S'ils étaient Allemands, on serait déjà à bâtir des statues outre-Rhin à Omeyer, Narcisse, Karabatic, Guigou and co. En France, leur exploit majuscule n'aura sans doute pas l'écho qu'il mérite. Peu importe. Ce sont des géants. Car il fallait avoir un coeur énorme, une science du jeu parfaite, la tête très froide pour résister à toutes les provocations avec, au plus profond de soi, la certitude que cette équipe avait un destin unique. Et que les trois coups se frappaient là , dans cette Zagreb Arena.
Maillot à damier rouge et blanc porté comme un étendard, tumulte étourdissant dans lequel on n'aurait pas entendu s'envoler un Airbus, c'était l'enfer là -dedans. Tous les présents y ont à coup sûr laissé un peu de leurs capacités auditives. Comment ont-ils pu faire ce match-là dans ces conditions-là ? Car si on n'y a pas joué le handball le plus léché, sur le boîtier de l'intensité, le curseur était au plus haut.
Et la défense a baissé la grille
L'empoignade a été grandiose. Et longtemps indécise. Se rendant coup pour coup, les deux équipes nous l'ont longtemps joué collé serré. Tango pas vraiment langoureux. À 11-12 à la pause, on se disait que pour n'avoir jamais été décollés, les Bleus tenaient le bon bout. Grâce à Narcisse (4 buts) et Guigou (4 aussi dont 3 penalties). Restait à enfoncer le clou. Et tout s'est joué à partir de la 45'(18-18), quand la défense tricolore a baissé la grille pour de bon.

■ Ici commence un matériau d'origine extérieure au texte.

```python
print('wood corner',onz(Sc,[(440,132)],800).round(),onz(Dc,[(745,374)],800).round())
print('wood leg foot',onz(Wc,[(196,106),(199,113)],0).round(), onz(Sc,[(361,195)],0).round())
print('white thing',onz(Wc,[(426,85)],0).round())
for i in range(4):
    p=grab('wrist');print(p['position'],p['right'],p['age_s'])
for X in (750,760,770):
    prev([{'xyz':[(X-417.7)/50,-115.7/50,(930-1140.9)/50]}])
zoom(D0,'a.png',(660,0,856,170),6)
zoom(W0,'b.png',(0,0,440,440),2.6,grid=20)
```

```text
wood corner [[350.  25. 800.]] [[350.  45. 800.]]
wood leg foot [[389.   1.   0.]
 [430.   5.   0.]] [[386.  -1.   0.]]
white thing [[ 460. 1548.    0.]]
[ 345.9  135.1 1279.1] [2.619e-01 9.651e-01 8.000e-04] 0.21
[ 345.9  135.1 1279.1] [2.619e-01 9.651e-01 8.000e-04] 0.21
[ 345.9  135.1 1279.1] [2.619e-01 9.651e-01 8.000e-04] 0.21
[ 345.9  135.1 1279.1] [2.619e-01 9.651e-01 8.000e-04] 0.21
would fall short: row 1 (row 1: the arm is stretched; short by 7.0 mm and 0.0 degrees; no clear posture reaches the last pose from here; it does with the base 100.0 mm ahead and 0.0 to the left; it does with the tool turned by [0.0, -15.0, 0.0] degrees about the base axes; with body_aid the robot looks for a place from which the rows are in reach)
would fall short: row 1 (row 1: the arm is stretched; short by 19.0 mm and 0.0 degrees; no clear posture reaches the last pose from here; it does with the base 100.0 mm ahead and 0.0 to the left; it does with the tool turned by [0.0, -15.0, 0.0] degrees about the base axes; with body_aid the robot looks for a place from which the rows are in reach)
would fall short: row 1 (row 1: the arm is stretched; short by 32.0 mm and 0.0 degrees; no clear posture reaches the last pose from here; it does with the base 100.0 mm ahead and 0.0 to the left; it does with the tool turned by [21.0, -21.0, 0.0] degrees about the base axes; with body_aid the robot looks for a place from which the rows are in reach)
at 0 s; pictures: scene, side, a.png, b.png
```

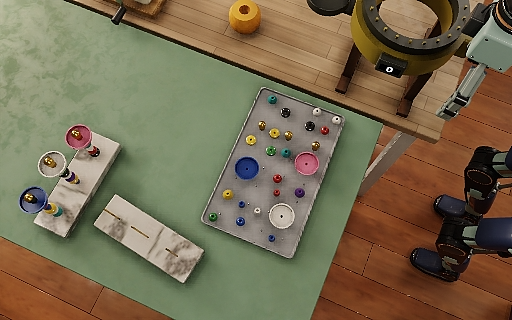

Durant neuf minutes, les Croates s'y sont cassé les dents. Du bord du terrain, on pouvait lire l'impuissance et le désarroi gagner leurs yeux, tandis que les 15 000 spectateurs doutaient de plus en plus et criaient de moins en moins. Trois buts plus tard (21-18, 54'), le trou était fait. Le sort du match scellé. « On s'était dit que pour gagner, il faudrait prendre l'avantage dans le dernier quart d'heure, sinon on aurait du mal à résister. Il fallait les tenir et les tordre, explique Claude Onesta, coach comblé. Avec des joueurs de ce talent, les choses paraissent plus simples. C'est un résultat majeur pour le sport français ».
Ah, Zagreb, ville bénie du hand tricolore ! Ici même qu'en 2003, les handballeuses avaient battu les Hongroises pour devenir championnes du monde. Mais taper les Croates chez eux, pour se broder une troisième étoile sur le maillot, c'est tellement plus fort. Instant magique, joie brute. La France n'en sera pas aussi retournée que si c'était du foot ou du rugby. Mais la plus belle bande de gagneurs qu'elle n'ait jamais possédée mérite aujourd'hui d'être accueilli en héros. Ou c'est à désespérer.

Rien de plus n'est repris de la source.